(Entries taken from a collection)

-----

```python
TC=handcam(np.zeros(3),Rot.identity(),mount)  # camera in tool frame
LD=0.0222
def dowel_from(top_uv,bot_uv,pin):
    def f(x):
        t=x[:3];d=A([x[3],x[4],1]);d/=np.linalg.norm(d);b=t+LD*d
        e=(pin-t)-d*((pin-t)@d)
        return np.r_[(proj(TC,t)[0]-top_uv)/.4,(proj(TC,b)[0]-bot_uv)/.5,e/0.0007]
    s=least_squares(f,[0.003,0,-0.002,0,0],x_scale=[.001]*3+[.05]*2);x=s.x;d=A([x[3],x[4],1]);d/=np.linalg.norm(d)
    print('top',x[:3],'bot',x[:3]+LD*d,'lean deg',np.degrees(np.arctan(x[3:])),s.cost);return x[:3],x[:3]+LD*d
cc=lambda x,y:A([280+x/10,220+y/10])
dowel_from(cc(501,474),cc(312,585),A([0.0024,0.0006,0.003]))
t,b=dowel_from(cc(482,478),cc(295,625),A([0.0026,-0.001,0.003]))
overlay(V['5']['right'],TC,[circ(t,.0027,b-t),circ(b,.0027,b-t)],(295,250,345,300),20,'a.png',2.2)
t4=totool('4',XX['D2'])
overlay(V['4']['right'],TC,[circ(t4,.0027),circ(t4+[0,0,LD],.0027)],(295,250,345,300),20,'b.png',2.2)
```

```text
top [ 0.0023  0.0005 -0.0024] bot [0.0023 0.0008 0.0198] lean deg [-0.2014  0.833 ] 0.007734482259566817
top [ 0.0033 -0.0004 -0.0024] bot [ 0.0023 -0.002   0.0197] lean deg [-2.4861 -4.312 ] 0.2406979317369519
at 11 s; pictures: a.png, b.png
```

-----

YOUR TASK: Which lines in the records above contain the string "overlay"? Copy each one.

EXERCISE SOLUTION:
overlay(V['5']['right'],TC,[circ(t,.0027,b-t),circ(b,.0027,b-t)],(295,250,345,300),20,'a.png',2.2)
overlay(V['4']['right'],TC,[circ(t4,.0027),circ(t4+[0,0,LD],.0027)],(295,250,345,300),20,'b.png',2.2)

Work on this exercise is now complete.